Едем дальше по списку. Что там у нас? AHA/BHA, то есть, проще говоря, эксфолиаторы. Средства, удаляющие отжившие свое клетки. Хотя это только звучит просто, а на самом деле, за эти понятием стоят снижение воспаленности кожи (которая приводит к акне), уменьшение пор и сведение поверхностных морщин, уличшение текстуры кожи и разравнивание её цвета.
AHA означает alpha hydroxy acid, и BHA - beta hydroxy acid. AHA - это водно-растворимые кислоты, получаемые из сахаристых фруктов. Они отшелушивают находящиеся на поверхности кожи старые клетки, освобождая место для для новых, более роно окрашенных и плотных. BHA, в свою очеред, являются маслорастворимыми кислотами, которые проникают глубоко в поры и добираются до сальных желез. AHA применяются для устранения гиперпигментации (старческой пигментации), меланоза (избытка черного пигмента) кожи, удаления поверхностных морщин и выравнивания цвета кожи. BHA выбирают для комбинированной и жирной кожи, и борьбы с акне и солнечной пигментацией.
Всё AHA оставляют кожу довольно восприимчивой к ультрафиолету, то есть предполагают фанатичное использование солнцезащитных кремов. Каждое утро. Большинство AHA являются гликолевыми кислотами, обладающими анти-микробными особенностями. Ну и ещё одна особенность: содержание кислоты в конечном продукте не должно превышать 15%. На Алиэкспрессе эти кислоты есть, и, надо сказать, для этого базара они дороги. Именно гликолевая кислота стоит от 20 до 25 долларов за 10 миллилитров, но имеет концентрацию аж 35%. И практически все эти продукты имеют там негативные отзывы, что, конечно, может быть и выражением разочарования. Люди могут слишком многого ожидать, какого-то чудесного решения всех проблем с кожей, и, разумеется, не получить глянцевой версии себя в результате.
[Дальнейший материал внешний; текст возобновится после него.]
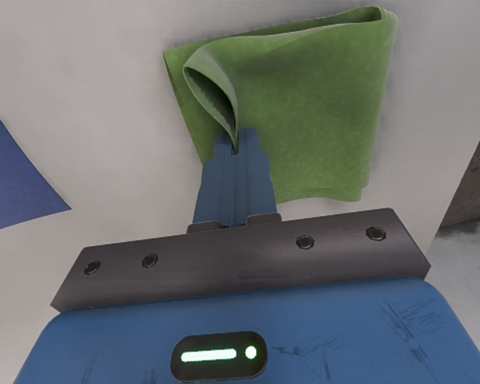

Ну а сеты BHA для лечения акне, включающие тонер, кислоту и крем, стоят на том же Алиэкспрессе более 60 долларов.
Более гламурные версии, как то Green Apple™ Peel Full Strength, который продается в Стокманне, стоит 61 евро за 60 мл. На Амазоне стоимость уже £158.55.
В группе AHA есть ещё и молочные кислоты, и менее известные винные, лимонные, миндальные, яблочные кислоты. В общем, есть из чего выбирать. Хотя глубоко уважаемая мною фирма ARTISCARE на Алиэкспрессе предпочитает более нежный подход к кожным проблемам, и рекомендует гель по стоимости $3.80:
Ну а заканчивая по кислотам, хочу отметить, что специалисты рекомендуют пользоваться сразу и AHA, и BHA. Либо одну утром, другую вечером, либо вообще одновременно, обмазывая сухие области AHA, а жирные - BHA. Так-то.
Что там у нас ещё? Ампулы. На самом же деле, ампулы - это просто серумы более высокой концентрации. А серумы - это "винегреты", содержащие и вышеперечисленные кислоты, и тритменты. В небольших количествах, но, поскольку они воздействуют на кожу 24/7, то где-то эффект может быть и однозначным более дорогим и точечным средствам. Вычитала, что самый-самый-самый серум - это Korres Golden Krocus Ageless Saffron Elixir Serum 30ml, который стоит (та-даммм!) всего ?82.80. Правда, на Алиэкспресс продукт по имени AUDALA Saffron Serum Whitening Body Cream Nourishing Anti Aging Anti Wrinkle Skin Whitening Cream Body Moisturizing Body Care стоит всего $12.99, а литр (!) Saffron fibroin 1000ml anti wrinkle moisturizing cosmetic liquid - $109.06.
И что-то мне подсказывает, что действие их будет приблизительно равнозначным.